Atibaia (SP) - Um dos mais experientes diplomatas brasileiros, Rubens Barbosa tem uma rara capacidade de analisar cenários internacionais. E, com experiência em negociações envolvendo nossas posições no mercado de commodities agrícolas, possui um olhar apurado para as influências geopolíticas sobre o setor.
Atual presidente da Associação Brasileira da Indústria do Trigo (Abitrigo), o ex-embaixador brasileiro em Londres e Washington, hoje observa com especial atenção o conflito envolvendo Ucrânia e Rússia e as eleições presidenciais na vizinha Argentina. Nessas duas frentes, principalmente, é que se joga uma parte relevante do futuro da cultura do trigo no Brasil. E, na visão de Barbosa, ele é promissor.
Para ele, caso se confirmem as expectativas e o País passar de uma produção 10 milhões de toneladas anuais para 20 milhões nos próximos anos, existe um cenário muito positivo para os produtores.
“O País pode se tornar um grande exportador de trigo, e veremos o grão utilizado para diferentes usos como o etanol, não só para a produção de pão, massas e biscoitos”, disse Barbosa ao AgFeed durante o 30º Congresso Internacional da Indústria do Trigo, realizado na quinta-feira, 26 de outubro, em Atibaia (SP).
“O cenário interno do trigo é muito promissor para novos investimentos, moinhos e armazéns. Haverá uma expansão no setor como um todo e também na indústria e exportação”, comentou Barbosa.
O aumento da produção interna deve levar o País a se tornar autossuficiente na produção do trigo até 2030, o que nos tornaria menos afetados com o cenário externo.
Fora das fronteiras brasileiras, o mercado de trigo está estremecido. Tanto pela guerra envolvendo a Rússia e da Ucrânia, que já perdura há quase dois anos e que compromete cerca de 35% das exportações globais do grão, e agora pela incerteza eleitoral na Argentina.
O país vizinho aguarda o segundo turno das eleições presidenciais, que envolvem o deputado de extrema-direita Javier Milei e o atual ministro da economia, Sérgio Massa.
Quando falamos especificamente do trigo, o Brasil tem uma relação muito próxima com os platinos. Para se ter uma ideia, de janeiro a julho deste ano, 79% das exportações argentinas de trigo vieram para cá, algo em torno de 1,3 milhões de toneladas.
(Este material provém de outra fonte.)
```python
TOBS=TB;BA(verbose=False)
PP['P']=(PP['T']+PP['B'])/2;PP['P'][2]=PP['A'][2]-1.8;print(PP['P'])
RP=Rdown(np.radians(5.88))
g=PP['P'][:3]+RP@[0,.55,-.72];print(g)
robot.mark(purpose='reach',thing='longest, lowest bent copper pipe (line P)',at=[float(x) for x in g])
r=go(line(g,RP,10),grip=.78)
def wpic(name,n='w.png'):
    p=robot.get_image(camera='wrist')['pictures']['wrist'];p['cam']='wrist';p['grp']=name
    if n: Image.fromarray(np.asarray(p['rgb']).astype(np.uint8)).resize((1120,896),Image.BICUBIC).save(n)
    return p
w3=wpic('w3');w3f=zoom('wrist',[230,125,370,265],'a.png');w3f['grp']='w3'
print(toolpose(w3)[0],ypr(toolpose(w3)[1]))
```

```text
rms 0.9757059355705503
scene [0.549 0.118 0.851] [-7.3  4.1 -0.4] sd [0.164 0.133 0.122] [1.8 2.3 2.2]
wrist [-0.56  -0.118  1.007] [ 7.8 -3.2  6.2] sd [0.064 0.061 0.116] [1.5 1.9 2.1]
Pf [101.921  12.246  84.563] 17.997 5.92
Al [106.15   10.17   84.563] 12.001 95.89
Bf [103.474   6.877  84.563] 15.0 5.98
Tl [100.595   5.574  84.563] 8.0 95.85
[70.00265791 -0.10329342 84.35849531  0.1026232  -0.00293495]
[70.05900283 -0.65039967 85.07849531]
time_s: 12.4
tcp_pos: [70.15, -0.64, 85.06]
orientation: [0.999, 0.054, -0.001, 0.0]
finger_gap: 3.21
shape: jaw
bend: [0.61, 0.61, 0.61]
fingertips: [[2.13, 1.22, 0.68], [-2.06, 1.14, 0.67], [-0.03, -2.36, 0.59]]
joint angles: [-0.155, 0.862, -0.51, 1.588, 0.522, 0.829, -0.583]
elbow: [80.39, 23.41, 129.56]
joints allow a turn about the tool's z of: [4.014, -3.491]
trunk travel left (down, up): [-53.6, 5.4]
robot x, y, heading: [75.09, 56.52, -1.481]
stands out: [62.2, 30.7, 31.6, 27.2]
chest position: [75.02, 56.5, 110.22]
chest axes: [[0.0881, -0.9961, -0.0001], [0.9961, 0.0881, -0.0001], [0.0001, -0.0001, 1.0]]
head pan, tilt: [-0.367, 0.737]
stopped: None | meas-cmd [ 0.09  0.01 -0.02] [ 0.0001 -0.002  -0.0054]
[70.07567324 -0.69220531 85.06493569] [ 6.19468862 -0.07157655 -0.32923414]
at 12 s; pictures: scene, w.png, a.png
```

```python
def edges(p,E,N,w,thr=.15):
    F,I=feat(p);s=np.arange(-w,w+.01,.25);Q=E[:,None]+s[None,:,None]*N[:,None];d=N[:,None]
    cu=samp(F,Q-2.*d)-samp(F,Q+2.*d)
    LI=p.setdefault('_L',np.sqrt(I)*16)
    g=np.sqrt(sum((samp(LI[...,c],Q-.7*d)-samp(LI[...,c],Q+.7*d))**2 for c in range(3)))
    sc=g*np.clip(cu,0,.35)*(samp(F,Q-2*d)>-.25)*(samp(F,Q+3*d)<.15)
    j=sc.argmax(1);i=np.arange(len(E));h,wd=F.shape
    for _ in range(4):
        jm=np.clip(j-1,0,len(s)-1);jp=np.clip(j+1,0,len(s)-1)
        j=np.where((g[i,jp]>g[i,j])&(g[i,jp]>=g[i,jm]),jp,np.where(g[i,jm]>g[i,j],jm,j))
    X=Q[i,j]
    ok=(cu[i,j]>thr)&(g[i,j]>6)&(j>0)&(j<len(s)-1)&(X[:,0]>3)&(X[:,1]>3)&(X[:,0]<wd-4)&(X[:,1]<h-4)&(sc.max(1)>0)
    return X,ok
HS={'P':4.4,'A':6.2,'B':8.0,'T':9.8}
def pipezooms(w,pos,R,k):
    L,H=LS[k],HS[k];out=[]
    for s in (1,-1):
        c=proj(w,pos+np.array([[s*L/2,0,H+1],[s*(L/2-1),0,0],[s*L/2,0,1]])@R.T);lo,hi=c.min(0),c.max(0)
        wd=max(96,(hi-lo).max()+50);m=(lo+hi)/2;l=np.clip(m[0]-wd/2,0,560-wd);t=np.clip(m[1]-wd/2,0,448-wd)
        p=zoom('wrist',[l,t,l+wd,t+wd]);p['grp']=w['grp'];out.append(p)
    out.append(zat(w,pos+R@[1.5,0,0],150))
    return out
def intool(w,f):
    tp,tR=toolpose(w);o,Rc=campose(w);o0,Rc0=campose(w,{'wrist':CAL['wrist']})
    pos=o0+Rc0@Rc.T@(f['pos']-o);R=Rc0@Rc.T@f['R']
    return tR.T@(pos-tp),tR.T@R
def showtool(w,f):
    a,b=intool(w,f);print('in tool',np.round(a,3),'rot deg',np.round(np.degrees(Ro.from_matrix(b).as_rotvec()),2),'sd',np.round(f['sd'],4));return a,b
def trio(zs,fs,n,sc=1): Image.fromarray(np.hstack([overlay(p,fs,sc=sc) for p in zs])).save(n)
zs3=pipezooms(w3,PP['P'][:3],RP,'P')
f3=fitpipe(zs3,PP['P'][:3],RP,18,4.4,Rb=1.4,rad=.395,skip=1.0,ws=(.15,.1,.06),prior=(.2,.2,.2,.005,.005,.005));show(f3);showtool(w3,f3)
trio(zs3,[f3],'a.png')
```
Apesar de Massa ter ficado em primeiro lugar no primeiro turno, as primeiras pesquisas apontam um cenário equilibrado para os próximos votos.
O destino do país está em cheque em muitos aspectos e o agro não ficou de fora. O governo atual, de que Massa faz parte, estabeleceu uma série de impostos de exportação para o país, numa tentativa de aumentar a arrecadação.
As retenciones, como são chamadas, giram em torno de 10%, e a expectativa é que se Massa for eleito, o imposto deve continuar.
Já Milei se mostrou contrário aos impostos, algo que, na ponta do lápis, pode ser visto como melhor para os produtores.
Na avaliação de Rubens Barbosa, os produtores argentinos estão aguardando o resultado eleitoral para decidir vender ou não os produtos. “A eleição vai definir se vai ser retirada essa retenção, e isso vai influir no ânimo dos produtores locais”, diz.
Independente disso, ele acredita que a safra deste ano do trigo argentino deve ser melhor que nos últimos anos, que sofreram com condições climáticas.
“Com os impostos postergados ou não, e passada a seca, a produção argentina deve aumentar novamente, e deve atingir neste ano 15 milhões de toneladas”, diz.
No Brasil, ele vê um mercado menor nesta safra com a produção interna somada a uma concorrência vista pela Rússia nas exportações.
Mesmo com o conflito no Oriente Médio envolvendo Israel e o Hamas, o que não altera o mercado de trigo, segundo Barbosa, a guerra envolvendo esse concorrente e a Ucrânia ainda é uma realidade.
“O conflito criou uma instabilidade grande por causa da necessidade de escoamento da safra ucraniana e das restrições que a Rússia passou a ter. A situação melhorou porque houve escoamento com um corredor, o que foi suspenso e posteriormente abriu de novo”, afirmou Barbosa, explicando o motivo da incerteza do mercado.
Além dos conflitos, ele acredita que o mercado internacional de trigo vai “continuar instável” também por conta da demanda da China e das incertezas climáticas na Austrália.